Eugénio ao sol, "como só os gatos dormem"
O corpo do poeta está em câmara ardente na Cooperativa de Árvore. As paredes foram limpas só para o receber, numa sala branca com sol e vista para o Douro
INÊS NADAIS
Houve muita gente no velório de Eugénio de Andrade, mas isso seria de esperar. O que não seria de esperar era que houvesse gatos, e logo sete, às seis da tarde, espreguiçados pelos degraus das traseiras, na Cooperativa Árvore, a apanhar um sol de Primavera-Verão e "a dormir em novelo/ como só os gatos dormem". Foi também para lá (não havia espaço suficiente na Fundação, e Eugénio de Andrade gostava daquele lugar), numa sala branca com portadas abertas para o o sol do Parque das Virtudes e, mais lá em baixo, para o Douro, que o corpo de Eugénio de Andrade foi transportado ontem de manhã, para ficar em câmara ardente até à saída do cortejo fúnebre. Em cima da urna, fechada, o último poema que escreveu, em 2002, no Hospital de Santo António, As Maçãs. "Também ele vai morrer, o verão,/ do verde ao vermelho/ as maçãs ardem sobre a mesa./ Ardem de uma luz sua, mais madura./ E servem-me de espelho". Também ele morreu, o Eugénio. "Às 4h00 da manhã ligaram-me a dizer da morte dele. Inconscientemente, vesti-me de preto. Mas quando cheguei ao Porto achei que não devia fazer luto pelo Eugénio, até mandei limpar as paredes para ficarem brancas. Ele foi sempre a exaltação da vida e a exaltação do corpo; dizia que nós somos o que resta dos deuses. Foi essa a grande lição dele. Só no fim da vida comecei a sentir as primeiras rugas no Eugénio. Sofria muito com o corpo maltratado, mas em contrapartida, como vingança, as palavras eram cada vez mais novas", notava o escultor José Rodrigues, fundador da Árvore. Foi um dos primeiros a despedir-se de Eugénio, mas pela tarde vários amigos foram aparecendo: Júlio Resende, Manuel Dias da Fonseca, José Tolentino Mendonça, Fernando Echevarría, Fernando Pinto do Amaral, Inês Pedrosa, Agustina. Alguns falaram, outros ficaram em silêncio, como se não houvesse palavras à altura de Eugénio.

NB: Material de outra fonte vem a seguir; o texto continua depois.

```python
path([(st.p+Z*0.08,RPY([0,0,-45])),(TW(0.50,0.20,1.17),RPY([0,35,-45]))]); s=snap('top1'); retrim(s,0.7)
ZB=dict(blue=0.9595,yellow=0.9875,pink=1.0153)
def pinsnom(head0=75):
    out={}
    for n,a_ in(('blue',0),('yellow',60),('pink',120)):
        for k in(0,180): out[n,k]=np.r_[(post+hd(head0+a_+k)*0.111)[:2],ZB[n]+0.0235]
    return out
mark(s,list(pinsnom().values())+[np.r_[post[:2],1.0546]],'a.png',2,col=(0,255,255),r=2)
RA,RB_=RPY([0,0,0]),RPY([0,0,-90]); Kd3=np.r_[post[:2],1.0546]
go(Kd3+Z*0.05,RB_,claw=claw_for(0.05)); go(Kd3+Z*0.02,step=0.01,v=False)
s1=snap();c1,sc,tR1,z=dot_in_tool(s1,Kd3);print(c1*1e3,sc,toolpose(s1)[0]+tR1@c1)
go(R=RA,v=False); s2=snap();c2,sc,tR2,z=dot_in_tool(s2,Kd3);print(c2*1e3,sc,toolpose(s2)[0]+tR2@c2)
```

"É uma amargura muito grande, mas continuo a dizer que a figura do Eugénio está acima de todas estas pequenas coisas. Ele ficou no sangue das pessoas", frisou Júlio Resende. Leitora de Eugénio desde os doze anos, idade em que recebeu um exemplar de As Mãos e os Frutos - "um livro maravilhoso até hoje, a que regresso sempre" -, Inês Pedrosa lembrou o papel tutelar do poeta para toda uma geração de leitores e de escritores: "A Sophia, com os contos infantis, e o Eugénio, com a poesia, iniciaram-me na literatura. Quando li As Mãos e os Frutos, naquela idade em que toda a gente quer escrever versos, o Eugénio deu-me a noção da distância a que eu estava da poesia. Mas fiquei deslumbrada e foi uma companhia muito forte nas alegrias e nas tristezas da minha juventude. Parecia que tinha sempre as palavras exactas. Temos uma ideia muito solar do Eugénio, mas ele tinha um lado de profunda comunhão com a dor que está numa frase extraordinária: "Às vezes sinto-me tão desesperado que me sento a escrever como quem chora"".